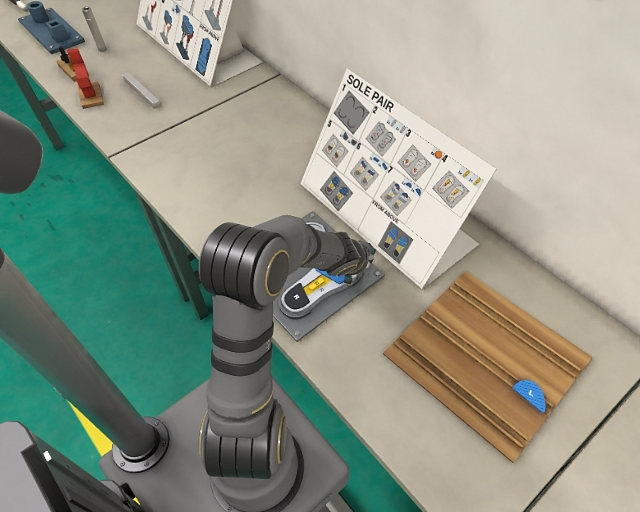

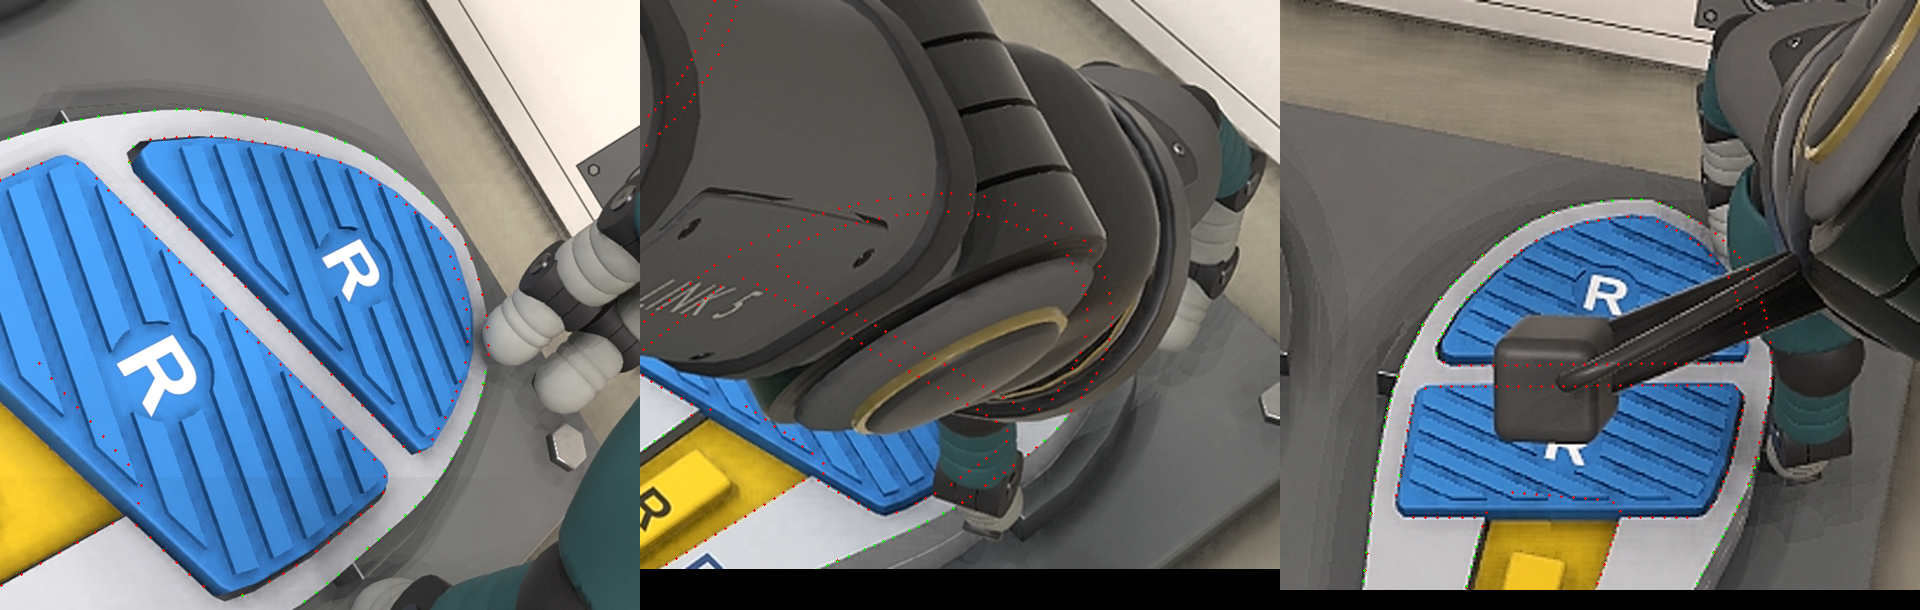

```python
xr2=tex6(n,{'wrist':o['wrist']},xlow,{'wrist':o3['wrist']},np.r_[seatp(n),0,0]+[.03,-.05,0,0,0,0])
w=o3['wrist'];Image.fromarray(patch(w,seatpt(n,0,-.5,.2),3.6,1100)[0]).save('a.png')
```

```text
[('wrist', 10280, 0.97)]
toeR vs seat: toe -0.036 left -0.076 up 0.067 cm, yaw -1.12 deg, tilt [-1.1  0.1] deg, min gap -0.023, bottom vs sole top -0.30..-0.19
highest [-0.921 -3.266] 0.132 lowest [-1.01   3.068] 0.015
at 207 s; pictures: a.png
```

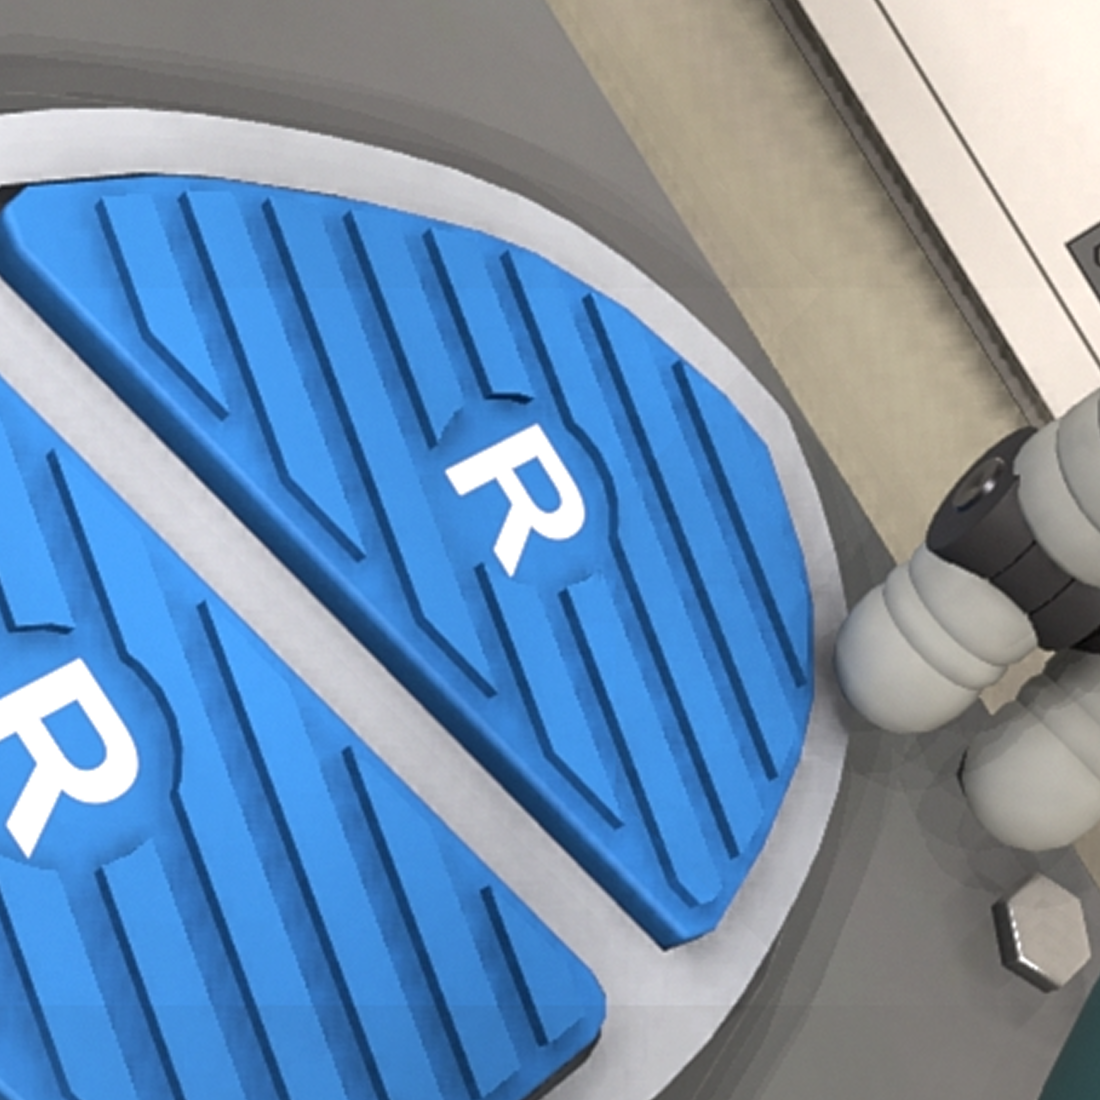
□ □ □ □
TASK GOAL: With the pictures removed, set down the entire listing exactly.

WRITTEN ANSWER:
```python
xr2=tex6(n,{'wrist':o['wrist']},xlow,{'wrist':o3['wrist']},np.r_[seatp(n),0,0]+[.03,-.05,0,0,0,0])
w=o3['wrist'];Image.fromarray(patch(w,seatpt(n,0,-.5,.2),3.6,1100)[0]).save('a.png')
```

```text
[('wrist', 10280, 0.97)]
toeR vs seat: toe -0.036 left -0.076 up 0.067 cm, yaw -1.12 deg, tilt [-1.1  0.1] deg, min gap -0.023, bottom vs sole top -0.30..-0.19
highest [-0.921 -3.266] 0.132 lowest [-1.01   3.068] 0.015
at 207 s; pictures: a.png
```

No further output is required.